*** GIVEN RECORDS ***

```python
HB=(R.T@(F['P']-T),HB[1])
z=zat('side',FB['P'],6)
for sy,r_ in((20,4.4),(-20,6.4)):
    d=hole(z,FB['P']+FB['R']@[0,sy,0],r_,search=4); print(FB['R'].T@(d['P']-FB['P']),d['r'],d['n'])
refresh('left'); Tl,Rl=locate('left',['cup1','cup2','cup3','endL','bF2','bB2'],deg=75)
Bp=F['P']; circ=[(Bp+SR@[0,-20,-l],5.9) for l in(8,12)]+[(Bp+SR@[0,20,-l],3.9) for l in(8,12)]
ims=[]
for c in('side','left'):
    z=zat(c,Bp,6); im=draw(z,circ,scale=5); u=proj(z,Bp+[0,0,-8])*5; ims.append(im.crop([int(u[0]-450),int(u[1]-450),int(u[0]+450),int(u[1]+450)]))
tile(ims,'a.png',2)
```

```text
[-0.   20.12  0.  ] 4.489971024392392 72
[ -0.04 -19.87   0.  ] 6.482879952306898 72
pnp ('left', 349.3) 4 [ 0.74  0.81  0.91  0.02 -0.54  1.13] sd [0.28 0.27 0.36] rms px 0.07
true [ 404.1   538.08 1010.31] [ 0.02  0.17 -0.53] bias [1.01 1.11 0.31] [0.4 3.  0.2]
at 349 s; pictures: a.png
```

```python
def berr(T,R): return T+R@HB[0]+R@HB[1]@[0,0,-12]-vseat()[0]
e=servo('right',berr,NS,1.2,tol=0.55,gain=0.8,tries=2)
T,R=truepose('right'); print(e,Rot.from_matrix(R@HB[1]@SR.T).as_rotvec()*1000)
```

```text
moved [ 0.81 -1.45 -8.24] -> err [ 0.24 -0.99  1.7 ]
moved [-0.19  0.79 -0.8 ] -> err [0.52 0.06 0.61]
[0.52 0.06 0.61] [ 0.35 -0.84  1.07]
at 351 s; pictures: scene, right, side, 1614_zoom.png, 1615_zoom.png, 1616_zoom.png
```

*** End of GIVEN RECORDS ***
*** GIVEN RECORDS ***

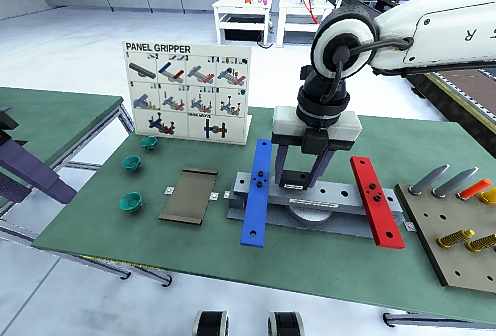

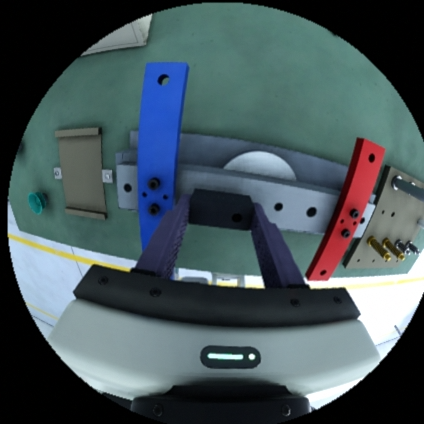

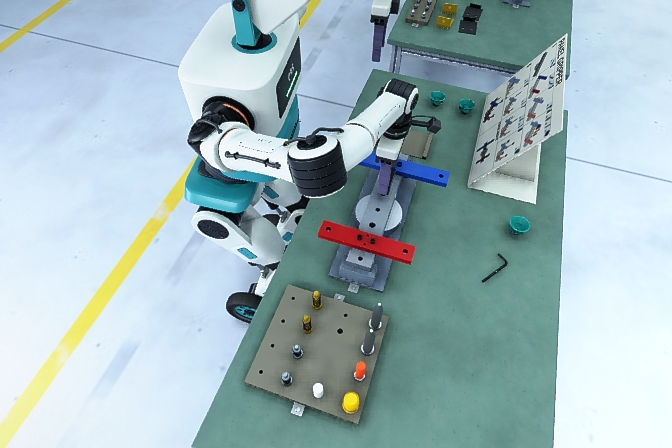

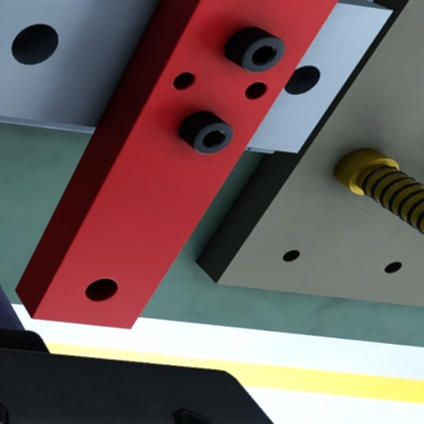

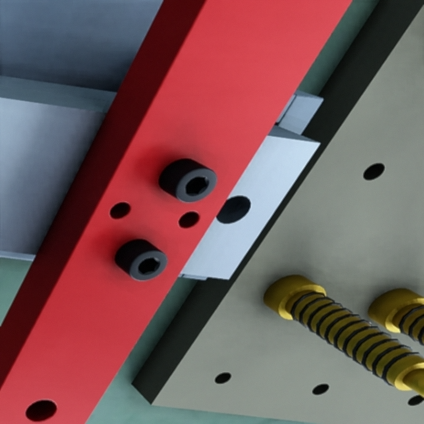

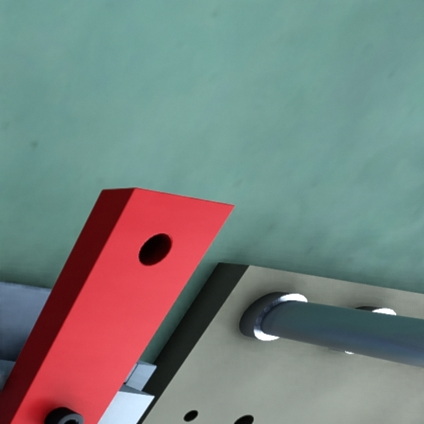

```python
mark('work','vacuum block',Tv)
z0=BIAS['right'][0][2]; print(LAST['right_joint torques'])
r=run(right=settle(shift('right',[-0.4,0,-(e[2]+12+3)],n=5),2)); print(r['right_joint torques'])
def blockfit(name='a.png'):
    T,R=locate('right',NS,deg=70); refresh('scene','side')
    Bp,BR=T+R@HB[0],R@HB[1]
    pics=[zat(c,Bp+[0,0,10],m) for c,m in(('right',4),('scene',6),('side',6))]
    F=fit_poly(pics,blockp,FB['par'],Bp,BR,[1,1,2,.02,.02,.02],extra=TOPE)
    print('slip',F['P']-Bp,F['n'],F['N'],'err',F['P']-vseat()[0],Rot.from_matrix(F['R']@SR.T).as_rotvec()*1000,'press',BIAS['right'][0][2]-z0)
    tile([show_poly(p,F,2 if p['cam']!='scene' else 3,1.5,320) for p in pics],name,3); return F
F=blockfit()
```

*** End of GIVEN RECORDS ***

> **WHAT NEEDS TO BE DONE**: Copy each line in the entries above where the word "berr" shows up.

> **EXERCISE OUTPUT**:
def berr(T,R): return T+R@HB[0]+R@HB[1]@[0,0,-12]-vseat()[0]
e=servo('right',berr,NS,1.2,tol=0.55,gain=0.8,tries=2)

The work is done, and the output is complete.